Amazingly, the GoFundMe account we set up for Kwazii covered all these bills. People were really generous! Kwaz is an easy cat to fall in love with.



Kwazii was doing great except for one thing: he continued to be afflicted with explosive diarrhea. Nothing really seemed to help for long. And Kwazii LOVES to poop in his crate and roll in it, so he was getting a lot of baths....

Finally the vet suggested a comprehensive diarrhea panel. So we went ahead with that. Turned out the Kwazii had clostridium in his feces, despite repeated treatments with Flagyl. Dr. Barb was suspicious. He also had coronavirus in his poop. Was is FIP? We sure hope not; FIP is deadly and awful. But we had kind of reached the end of the road with diagnostics, unless we were willing to have Dr.
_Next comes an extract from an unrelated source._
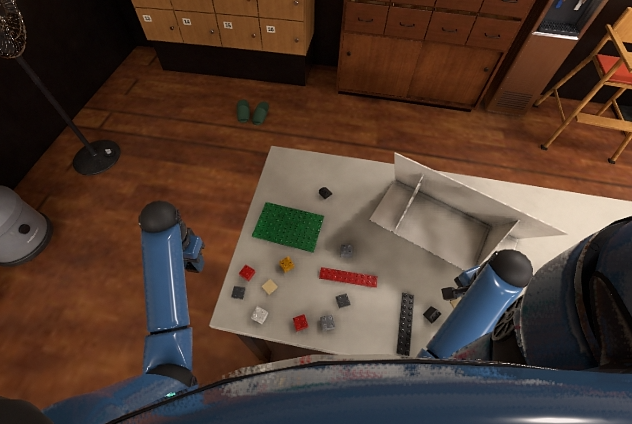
Barb perform exploratory surgery on Kwazii, and take some tissues. This, we were told, would yield a definitive diagnosis. But if something WAS going on, it could also make Kwazii crash.

Still, without a concrete diagnosis, we wondered if we'd ever be able to stop Kwazii's terrible diarrhea  (which not only were uncomfortable for and detrimental to him, but made him a less-suitable candidate for adoption!)
Liz and I talked. We decided to go ahead with the surgery. Happily, Kwazii came through it like a pro and charmed everybody at the clinic. His abdomen was sliced open, and Dr. Barb investigated everything and took tissue samples. She found that a section of his intestine and some lymph nodes were enlarged but otherwise, things looked okay. She closed him up and sent the samples to the lab.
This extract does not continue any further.